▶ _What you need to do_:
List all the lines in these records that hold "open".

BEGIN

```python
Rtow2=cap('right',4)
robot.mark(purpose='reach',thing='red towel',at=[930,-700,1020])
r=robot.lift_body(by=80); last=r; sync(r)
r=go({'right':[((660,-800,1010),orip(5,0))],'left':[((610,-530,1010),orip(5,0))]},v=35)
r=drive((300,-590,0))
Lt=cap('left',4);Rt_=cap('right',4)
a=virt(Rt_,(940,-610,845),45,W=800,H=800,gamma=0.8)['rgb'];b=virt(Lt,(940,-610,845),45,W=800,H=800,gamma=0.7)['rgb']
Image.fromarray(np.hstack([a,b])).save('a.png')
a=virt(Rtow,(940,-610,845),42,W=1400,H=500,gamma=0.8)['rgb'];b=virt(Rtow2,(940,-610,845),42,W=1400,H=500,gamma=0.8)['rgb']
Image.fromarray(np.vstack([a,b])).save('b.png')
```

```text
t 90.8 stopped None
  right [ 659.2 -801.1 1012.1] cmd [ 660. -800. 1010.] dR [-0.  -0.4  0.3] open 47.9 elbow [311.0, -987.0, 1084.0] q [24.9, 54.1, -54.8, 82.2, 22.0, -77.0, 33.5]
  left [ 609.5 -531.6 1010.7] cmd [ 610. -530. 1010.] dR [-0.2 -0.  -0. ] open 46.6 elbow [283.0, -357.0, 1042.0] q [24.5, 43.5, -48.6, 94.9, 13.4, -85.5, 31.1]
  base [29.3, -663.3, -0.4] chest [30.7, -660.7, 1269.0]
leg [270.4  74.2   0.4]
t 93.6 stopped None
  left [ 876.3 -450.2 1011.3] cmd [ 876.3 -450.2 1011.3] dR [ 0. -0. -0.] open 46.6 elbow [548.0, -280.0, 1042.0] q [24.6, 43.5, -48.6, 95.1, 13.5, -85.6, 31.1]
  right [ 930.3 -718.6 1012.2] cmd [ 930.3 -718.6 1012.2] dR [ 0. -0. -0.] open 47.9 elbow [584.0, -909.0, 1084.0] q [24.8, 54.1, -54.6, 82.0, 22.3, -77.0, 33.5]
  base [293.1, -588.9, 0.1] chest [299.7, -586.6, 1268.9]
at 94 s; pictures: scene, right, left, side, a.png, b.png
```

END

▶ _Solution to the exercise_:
  right [ 659.2 -801.1 1012.1] cmd [ 660. -800. 1010.] dR [-0.  -0.4  0.3] open 47.9 elbow [311.0, -987.0, 1084.0] q [24.9, 54.1, -54.8, 82.2, 22.0, -77.0, 33.5]
  left [ 609.5 -531.6 1010.7] cmd [ 610. -530. 1010.] dR [-0.2 -0.  -0. ] open 46.6 elbow [283.0, -357.0, 1042.0] q [24.5, 43.5, -48.6, 94.9, 13.4, -85.5, 31.1]
  left [ 876.3 -450.2 1011.3] cmd [ 876.3 -450.2 1011.3] dR [ 0. -0. -0.] open 46.6 elbow [548.0, -280.0, 1042.0] q [24.6, 43.5, -48.6, 95.1, 13.5, -85.6, 31.1]
  right [ 930.3 -718.6 1012.2] cmd [ 930.3 -718.6 1012.2] dR [ 0. -0. -0.] open 47.9 elbow [584.0, -909.0, 1084.0] q [24.8, 54.1, -54.6, 82.0, 22.3, -77.0, 33.5]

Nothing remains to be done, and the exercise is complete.